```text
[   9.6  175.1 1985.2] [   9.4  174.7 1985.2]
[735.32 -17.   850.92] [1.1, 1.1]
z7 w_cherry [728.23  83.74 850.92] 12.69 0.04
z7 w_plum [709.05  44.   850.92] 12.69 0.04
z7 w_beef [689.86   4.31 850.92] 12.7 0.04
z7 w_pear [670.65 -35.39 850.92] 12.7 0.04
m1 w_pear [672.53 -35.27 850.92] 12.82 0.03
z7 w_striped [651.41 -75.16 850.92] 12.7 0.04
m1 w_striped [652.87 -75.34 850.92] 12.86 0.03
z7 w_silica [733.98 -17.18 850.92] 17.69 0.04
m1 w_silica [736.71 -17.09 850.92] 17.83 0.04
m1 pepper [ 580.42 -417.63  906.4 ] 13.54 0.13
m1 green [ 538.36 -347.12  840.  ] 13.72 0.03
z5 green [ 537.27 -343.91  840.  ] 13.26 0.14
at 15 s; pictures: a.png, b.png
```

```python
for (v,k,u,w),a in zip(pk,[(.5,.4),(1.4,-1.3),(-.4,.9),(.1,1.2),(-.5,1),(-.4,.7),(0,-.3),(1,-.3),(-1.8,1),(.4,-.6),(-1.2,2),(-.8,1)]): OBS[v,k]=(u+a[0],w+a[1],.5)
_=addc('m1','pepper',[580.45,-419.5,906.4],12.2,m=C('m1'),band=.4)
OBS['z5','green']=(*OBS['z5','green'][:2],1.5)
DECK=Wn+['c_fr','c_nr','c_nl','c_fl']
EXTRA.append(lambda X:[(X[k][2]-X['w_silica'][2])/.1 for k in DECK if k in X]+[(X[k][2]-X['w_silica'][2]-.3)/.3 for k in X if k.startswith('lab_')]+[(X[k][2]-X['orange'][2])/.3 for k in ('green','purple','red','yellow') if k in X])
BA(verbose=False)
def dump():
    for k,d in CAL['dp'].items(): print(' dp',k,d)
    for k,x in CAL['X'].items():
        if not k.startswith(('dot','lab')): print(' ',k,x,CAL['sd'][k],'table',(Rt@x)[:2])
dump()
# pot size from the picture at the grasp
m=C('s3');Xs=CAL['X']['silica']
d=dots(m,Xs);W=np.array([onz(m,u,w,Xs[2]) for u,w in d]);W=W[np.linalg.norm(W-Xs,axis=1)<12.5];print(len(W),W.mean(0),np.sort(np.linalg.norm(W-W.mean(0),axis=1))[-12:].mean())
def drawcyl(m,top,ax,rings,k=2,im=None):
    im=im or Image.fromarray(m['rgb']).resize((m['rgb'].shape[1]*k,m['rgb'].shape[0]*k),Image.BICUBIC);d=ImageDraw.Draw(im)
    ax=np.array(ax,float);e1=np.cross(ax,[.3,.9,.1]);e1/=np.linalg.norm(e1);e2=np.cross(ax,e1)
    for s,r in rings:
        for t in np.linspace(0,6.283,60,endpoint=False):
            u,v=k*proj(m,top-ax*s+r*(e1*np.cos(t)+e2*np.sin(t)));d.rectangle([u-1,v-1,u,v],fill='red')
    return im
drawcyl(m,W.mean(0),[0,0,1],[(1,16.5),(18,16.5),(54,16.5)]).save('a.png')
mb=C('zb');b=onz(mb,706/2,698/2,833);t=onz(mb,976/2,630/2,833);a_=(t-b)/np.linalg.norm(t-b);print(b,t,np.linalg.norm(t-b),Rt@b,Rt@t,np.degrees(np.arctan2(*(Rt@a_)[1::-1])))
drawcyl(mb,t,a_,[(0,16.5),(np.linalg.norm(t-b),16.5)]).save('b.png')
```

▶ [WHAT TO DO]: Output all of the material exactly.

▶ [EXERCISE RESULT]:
```text
[   9.6  175.1 1985.2] [   9.4  174.7 1985.2]
[735.32 -17.   850.92] [1.1, 1.1]
z7 w_cherry [728.23  83.74 850.92] 12.69 0.04
z7 w_plum [709.05  44.   850.92] 12.69 0.04
z7 w_beef [689.86   4.31 850.92] 12.7 0.04
z7 w_pear [670.65 -35.39 850.92] 12.7 0.04
m1 w_pear [672.53 -35.27 850.92] 12.82 0.03
z7 w_striped [651.41 -75.16 850.92] 12.7 0.04
m1 w_striped [652.87 -75.34 850.92] 12.86 0.03
z7 w_silica [733.98 -17.18 850.92] 17.69 0.04
m1 w_silica [736.71 -17.09 850.92] 17.83 0.04
m1 pepper [ 580.42 -417.63  906.4 ] 13.54 0.13
m1 green [ 538.36 -347.12  840.  ] 13.72 0.03
z5 green [ 537.27 -343.91  840.  ] 13.26 0.14
at 15 s; pictures: a.png, b.png
```

```python
for (v,k,u,w),a in zip(pk,[(.5,.4),(1.4,-1.3),(-.4,.9),(.1,1.2),(-.5,1),(-.4,.7),(0,-.3),(1,-.3),(-1.8,1),(.4,-.6),(-1.2,2),(-.8,1)]): OBS[v,k]=(u+a[0],w+a[1],.5)
_=addc('m1','pepper',[580.45,-419.5,906.4],12.2,m=C('m1'),band=.4)
OBS['z5','green']=(*OBS['z5','green'][:2],1.5)
DECK=Wn+['c_fr','c_nr','c_nl','c_fl']
EXTRA.append(lambda X:[(X[k][2]-X['w_silica'][2])/.1 for k in DECK if k in X]+[(X[k][2]-X['w_silica'][2]-.3)/.3 for k in X if k.startswith('lab_')]+[(X[k][2]-X['orange'][2])/.3 for k in ('green','purple','red','yellow') if k in X])
BA(verbose=False)
def dump():
    for k,d in CAL['dp'].items(): print(' dp',k,d)
    for k,x in CAL['X'].items():
        if not k.startswith(('dot','lab')): print(' ',k,x,CAL['sd'][k],'table',(Rt@x)[:2])
dump()
# pot size from the picture at the grasp
m=C('s3');Xs=CAL['X']['silica']
d=dots(m,Xs);W=np.array([onz(m,u,w,Xs[2]) for u,w in d]);W=W[np.linalg.norm(W-Xs,axis=1)<12.5];print(len(W),W.mean(0),np.sort(np.linalg.norm(W-W.mean(0),axis=1))[-12:].mean())
def drawcyl(m,top,ax,rings,k=2,im=None):
    im=im or Image.fromarray(m['rgb']).resize((m['rgb'].shape[1]*k,m['rgb'].shape[0]*k),Image.BICUBIC);d=ImageDraw.Draw(im)
    ax=np.array(ax,float);e1=np.cross(ax,[.3,.9,.1]);e1/=np.linalg.norm(e1);e2=np.cross(ax,e1)
    for s,r in rings:
        for t in np.linspace(0,6.283,60,endpoint=False):
            u,v=k*proj(m,top-ax*s+r*(e1*np.cos(t)+e2*np.sin(t)));d.rectangle([u-1,v-1,u,v],fill='red')
    return im
drawcyl(m,W.mean(0),[0,0,1],[(1,16.5),(18,16.5),(54,16.5)]).save('a.png')
mb=C('zb');b=onz(mb,706/2,698/2,833);t=onz(mb,976/2,630/2,833);a_=(t-b)/np.linalg.norm(t-b);print(b,t,np.linalg.norm(t-b),Rt@b,Rt@t,np.degrees(np.arctan2(*(Rt@a_)[1::-1])))
drawcyl(mb,t,a_,[(0,16.5),(np.linalg.norm(t-b),16.5)]).save('b.png')
```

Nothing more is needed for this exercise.